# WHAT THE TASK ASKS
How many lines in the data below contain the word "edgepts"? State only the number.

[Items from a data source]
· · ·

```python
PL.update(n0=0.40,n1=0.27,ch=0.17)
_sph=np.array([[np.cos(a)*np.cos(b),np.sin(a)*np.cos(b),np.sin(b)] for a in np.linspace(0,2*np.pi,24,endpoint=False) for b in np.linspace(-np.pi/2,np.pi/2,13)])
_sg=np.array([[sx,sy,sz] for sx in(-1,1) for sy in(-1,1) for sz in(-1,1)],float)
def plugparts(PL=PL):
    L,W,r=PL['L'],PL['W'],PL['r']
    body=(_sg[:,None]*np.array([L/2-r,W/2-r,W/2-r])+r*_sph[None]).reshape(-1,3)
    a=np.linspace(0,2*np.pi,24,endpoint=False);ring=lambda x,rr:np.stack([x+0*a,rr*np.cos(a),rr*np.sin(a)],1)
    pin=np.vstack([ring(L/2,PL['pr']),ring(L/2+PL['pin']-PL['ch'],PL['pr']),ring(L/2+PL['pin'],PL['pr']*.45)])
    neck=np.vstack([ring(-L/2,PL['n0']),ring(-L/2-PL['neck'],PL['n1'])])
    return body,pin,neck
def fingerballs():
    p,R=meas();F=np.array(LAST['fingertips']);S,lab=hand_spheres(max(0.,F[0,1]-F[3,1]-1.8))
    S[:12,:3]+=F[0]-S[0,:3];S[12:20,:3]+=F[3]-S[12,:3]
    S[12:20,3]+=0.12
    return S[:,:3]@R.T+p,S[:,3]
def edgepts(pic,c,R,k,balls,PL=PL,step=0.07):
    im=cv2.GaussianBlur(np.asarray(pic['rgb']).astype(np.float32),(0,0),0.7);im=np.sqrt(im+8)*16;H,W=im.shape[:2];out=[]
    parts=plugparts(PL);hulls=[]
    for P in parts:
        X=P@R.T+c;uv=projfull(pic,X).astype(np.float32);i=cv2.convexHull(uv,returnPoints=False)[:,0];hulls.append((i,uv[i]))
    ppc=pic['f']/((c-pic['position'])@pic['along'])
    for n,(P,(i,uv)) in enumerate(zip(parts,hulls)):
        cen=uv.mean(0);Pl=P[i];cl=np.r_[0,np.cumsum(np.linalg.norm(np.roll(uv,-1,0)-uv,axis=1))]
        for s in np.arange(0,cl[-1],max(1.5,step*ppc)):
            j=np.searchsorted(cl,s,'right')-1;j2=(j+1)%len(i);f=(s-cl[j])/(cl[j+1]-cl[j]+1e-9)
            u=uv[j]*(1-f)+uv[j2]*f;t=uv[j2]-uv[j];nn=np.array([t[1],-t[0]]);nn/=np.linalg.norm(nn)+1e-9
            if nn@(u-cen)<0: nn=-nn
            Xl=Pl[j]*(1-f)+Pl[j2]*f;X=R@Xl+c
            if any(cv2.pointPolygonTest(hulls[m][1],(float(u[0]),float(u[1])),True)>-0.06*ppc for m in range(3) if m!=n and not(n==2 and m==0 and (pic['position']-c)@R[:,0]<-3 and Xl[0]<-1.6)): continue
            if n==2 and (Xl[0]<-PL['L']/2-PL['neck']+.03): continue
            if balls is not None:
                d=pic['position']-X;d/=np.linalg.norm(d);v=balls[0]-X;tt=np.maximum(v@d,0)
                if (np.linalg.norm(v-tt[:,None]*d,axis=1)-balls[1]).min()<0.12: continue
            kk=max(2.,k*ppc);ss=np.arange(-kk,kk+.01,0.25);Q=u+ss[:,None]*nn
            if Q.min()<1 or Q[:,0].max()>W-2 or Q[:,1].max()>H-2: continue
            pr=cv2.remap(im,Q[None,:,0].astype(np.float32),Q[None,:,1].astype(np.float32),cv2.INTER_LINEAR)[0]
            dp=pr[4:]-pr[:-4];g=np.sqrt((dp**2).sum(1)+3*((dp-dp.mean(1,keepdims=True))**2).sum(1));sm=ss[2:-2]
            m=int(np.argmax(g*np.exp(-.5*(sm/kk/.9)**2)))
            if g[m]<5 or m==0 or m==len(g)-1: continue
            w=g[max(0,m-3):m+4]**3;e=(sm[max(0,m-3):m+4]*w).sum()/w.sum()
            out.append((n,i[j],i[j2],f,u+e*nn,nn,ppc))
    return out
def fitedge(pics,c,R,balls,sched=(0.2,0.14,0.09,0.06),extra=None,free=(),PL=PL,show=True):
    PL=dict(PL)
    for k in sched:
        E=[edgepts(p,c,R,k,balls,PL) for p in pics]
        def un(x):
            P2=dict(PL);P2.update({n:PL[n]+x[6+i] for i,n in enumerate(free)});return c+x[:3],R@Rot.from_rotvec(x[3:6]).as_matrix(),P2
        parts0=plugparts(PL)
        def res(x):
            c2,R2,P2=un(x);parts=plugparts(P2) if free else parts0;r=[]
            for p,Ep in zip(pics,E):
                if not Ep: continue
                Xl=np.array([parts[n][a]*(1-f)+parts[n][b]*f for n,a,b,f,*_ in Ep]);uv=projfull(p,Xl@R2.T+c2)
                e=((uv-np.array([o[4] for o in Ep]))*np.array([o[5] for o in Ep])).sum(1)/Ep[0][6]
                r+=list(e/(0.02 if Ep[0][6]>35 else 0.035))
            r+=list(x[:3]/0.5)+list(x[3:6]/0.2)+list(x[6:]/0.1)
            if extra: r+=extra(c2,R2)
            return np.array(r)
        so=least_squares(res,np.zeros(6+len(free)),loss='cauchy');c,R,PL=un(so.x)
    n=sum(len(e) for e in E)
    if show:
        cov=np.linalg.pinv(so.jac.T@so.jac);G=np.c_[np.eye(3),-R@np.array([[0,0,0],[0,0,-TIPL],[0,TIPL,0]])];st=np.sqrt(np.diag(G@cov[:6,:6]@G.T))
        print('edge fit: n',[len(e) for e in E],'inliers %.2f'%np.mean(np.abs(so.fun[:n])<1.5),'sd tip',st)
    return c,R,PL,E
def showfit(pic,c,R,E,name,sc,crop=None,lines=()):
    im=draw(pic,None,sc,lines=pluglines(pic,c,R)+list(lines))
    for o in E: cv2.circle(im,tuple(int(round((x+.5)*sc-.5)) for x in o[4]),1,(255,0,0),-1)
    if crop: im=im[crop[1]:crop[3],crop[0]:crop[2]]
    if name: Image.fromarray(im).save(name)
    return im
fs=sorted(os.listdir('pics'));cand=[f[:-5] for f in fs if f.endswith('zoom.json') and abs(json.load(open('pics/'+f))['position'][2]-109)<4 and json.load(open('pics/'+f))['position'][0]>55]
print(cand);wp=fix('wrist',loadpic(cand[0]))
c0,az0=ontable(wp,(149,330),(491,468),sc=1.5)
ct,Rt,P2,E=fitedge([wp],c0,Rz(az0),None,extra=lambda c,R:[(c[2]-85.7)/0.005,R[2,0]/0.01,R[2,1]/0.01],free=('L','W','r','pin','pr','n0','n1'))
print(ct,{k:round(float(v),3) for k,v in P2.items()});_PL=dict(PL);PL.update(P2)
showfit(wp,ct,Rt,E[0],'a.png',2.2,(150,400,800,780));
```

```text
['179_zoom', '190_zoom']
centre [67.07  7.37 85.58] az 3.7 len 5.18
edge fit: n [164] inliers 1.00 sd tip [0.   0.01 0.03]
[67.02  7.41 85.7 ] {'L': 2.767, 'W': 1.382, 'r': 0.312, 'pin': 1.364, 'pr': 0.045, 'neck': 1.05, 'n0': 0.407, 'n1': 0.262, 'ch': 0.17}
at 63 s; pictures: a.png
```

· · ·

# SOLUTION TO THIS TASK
2